My fiancé began his research. I, with a map of Berlin, began looking for work. Having taught German and GED courses to American soldiers stationed in Munich’s US Army “Kasernen”, I headed to McNair Kaserne in West Berlin. I was promised evening teaching positions there and at Andrews (again – German to American soldiers) beginning in August. Continuing my search for more immediate daily work, I came upon – was it in Wilmersdorf – an office building housing offices for Reuters, the New York Times, the BBC, and CBS. In the CBS office, an American twenty something year old welcomed me, said she was wanting to visit her parents in Illinois for six weeks and would I like to sub for her. Her boss, Daniel Schorr, was currently in New York. She thought it would be fine, if I could start in a week. How simple then!

The two CBS German camera men were kind. I was ignorant, a bad typist, and had no idea how to run the teletype machine (if that’s what it was). Once I didn’t reserve the correct hotel room for D.S. He was not pleased. He flew back and forth across the Atlantic. He filmed some news shows in West Berlin and they were sent – I don’t know how – to CBS in New York. That summer Peter Fechter was shot attempting to escape across the Wall. Somehow the camera men got there – certainly without any alert tip from me.

My German to GI teaching adventures began. I enrolled at the Free University planning on a Master’s degree. (It didn’t happen until 6 children later at the University of Wisconsin – Madison in 1988). My fiancé and I explored East and West Berlin every Sunday, walking for miles through beautiful parks and forests, around lakes, and stopping at local pubs and beer gardens for their Sunday specials and a Berliner Weiße. In the evenings we walked our neighborhoods (Zehlendorf, Dahlem, Grünwald). The smell of Berlin’s roses and the songs of nightingales are to this day my companions.

The first Christmas in West Berlin we took bags of oranges and bananas to East Berlin. Having to cross at different locations at the Friedrichsstraße checkpoint, bearing a West German and a U.S. Passport, we also were required to exchange a certain amount of the more valuable West German Marks for the lesser valued East German Marks. We randomly gave the precious fruit to strangers on the East Berlin streets. In this way we got to know and sometimes visited – for Sunday Kaffee and Kuchen – several East Berlin citizens. A single woman, a librarian in the Staatsbibliothek, became our special friend until one Sunday she said we should stop coming. She was fearful the neighbors were becoming suspicious and would soon report her reception of frequent guests from the West.

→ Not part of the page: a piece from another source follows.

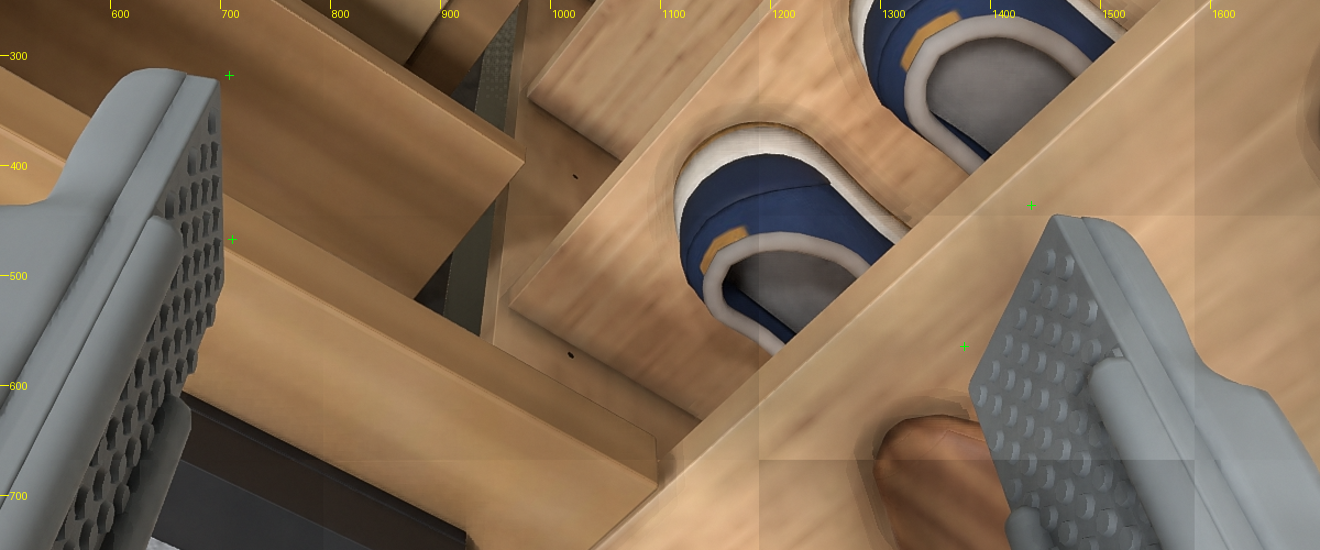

At the Studentendorf, there were loosely organized American and West German students who helped those attempting to flee across the wall from East Berlin. A typical assignment consisted of an address in East Berlin, a time to be there, a coded message to be delivered. Meaningless to any of us, our words would tell the recipient when and where to be for the escape. Dangerous? Perhaps – but just as the 20 year olds hike the mountain borders of Iraq or Afghanistan today. What do they now and did I then consider?

In the summer of 1963 my brother hitchhiked from his London landing at Heathrow to visit me in West Berlin. On June 26, 1963, we took a bus and joined the crowd at the Schöneberg Rathaus – taking part in the unforgettable joy and excitement of the day when President Kennedy said, “ Ich bin ein Berliner”. What a contrast to the next day visit of Nikita Khrushchev in East Berlin. Part of that crowd and soon wanting to leave, we were cordoned in by the machine gun toting East Berlin VoPo’s (Volkspolizei). They needed a crowd.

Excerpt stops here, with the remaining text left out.